Numbers: int and float

Working with whole numbers and decimals. Every arithmetic operation Python can do — explained simply with real examples.

"Numbers are the language of logic. Master them in Python and every door in data, finance, science, and AI opens a little wider."

— ShurAI

Two Types of Numbers in Python

Python has two main number types. Understanding the difference is the first step:

🔢
int
Integer
Whole numbers — no decimal point. Can be positive, negative, or zero.
5  ·  -3  ·  0  ·  1000  ·  -99
🔣
float
Floating Point
Decimal numbers — have a dot. Used for measurements, prices, percentages.
3.14  ·  -0.5  ·  9.99  ·  100.0
python
# int — whole numbers
age        = 22
temperature = -5
population = 1400000000

# float — decimal numbers
height     = 5.9
price      = 299.99
pi         = 3.14159

# Check the type
print(type(age))     # <class 'int'>
print(type(price))   # <class 'float'>
Simple Rule to Remember

If it has a dot — it is a float. If it does not — it is an int. Even 5.0 is a float, not an int, because of the dot.

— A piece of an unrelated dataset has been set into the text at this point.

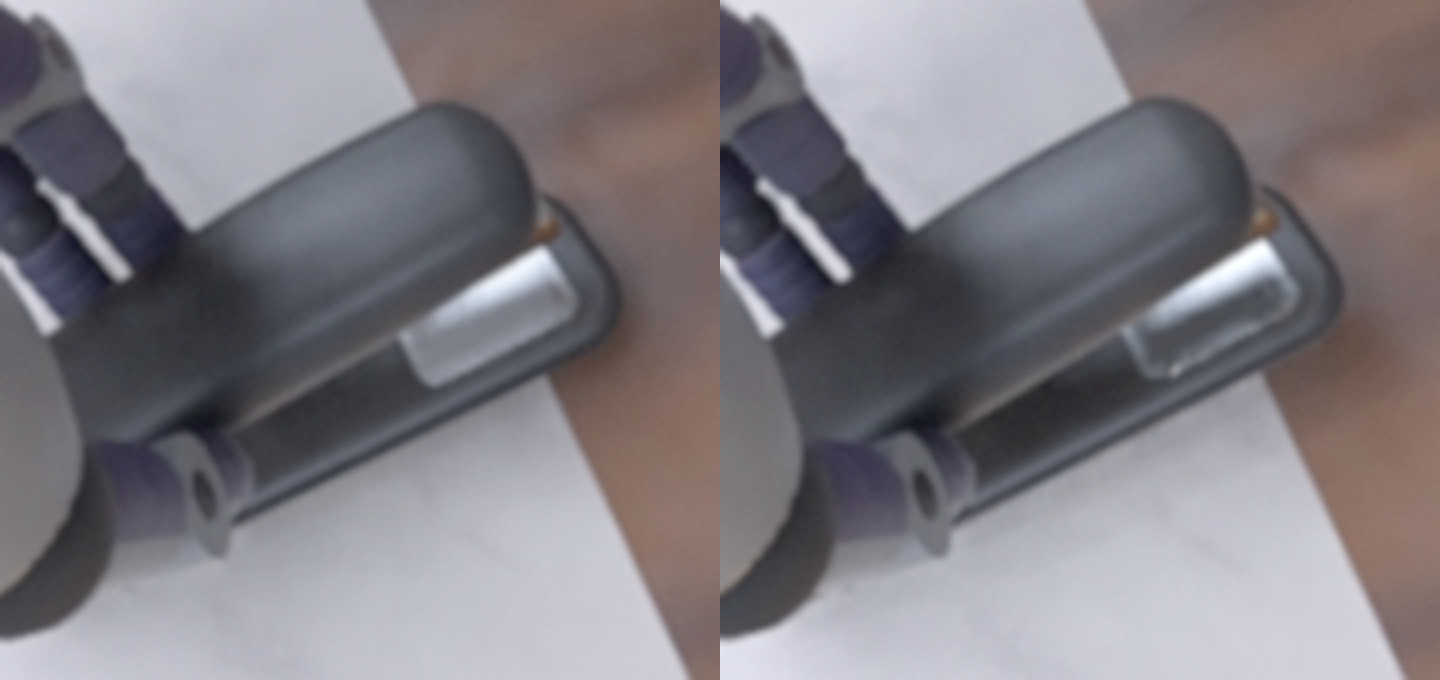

Arithmetic Operators — Python's Calculator

Python can do all the maths you know, plus a couple of extras that are incredibly useful in programming:

Symbol Operation Example Result
+ Addition 10 + 3 13
- Subtraction 10 - 3 7
* Multiplication 10 * 3 30
/ Division 10 / 3 3.333... (float)
// Floor Division 10 // 3 3 (drops decimal)
% Modulo (remainder) 10 % 3 1 (leftover)
** Exponent (power) 10 ** 3 1000 (10³)
python — all operators in action
a = 10
b = 3

print(a +  b)   # 13   — addition
print(a -  b)   # 7    — subtraction
print(a *  b)   # 30   — multiplication
print(a /  b)   # 3.3333333333333335 — always float
print(a // b)   # 3    — floor division, drops decimal
print(a %  b)   # 1    — remainder after 10 ÷ 3
print(a ** b)   # 1000 — 10 to the power of 3

Floor Division and Modulo — Simply Explained

These two confuse beginners the most. Here is the simplest way to understand them — think about sharing things equally:

//
Floor Division
Question: If you have 10 mangoes and share equally among 3 people, how many does each person get?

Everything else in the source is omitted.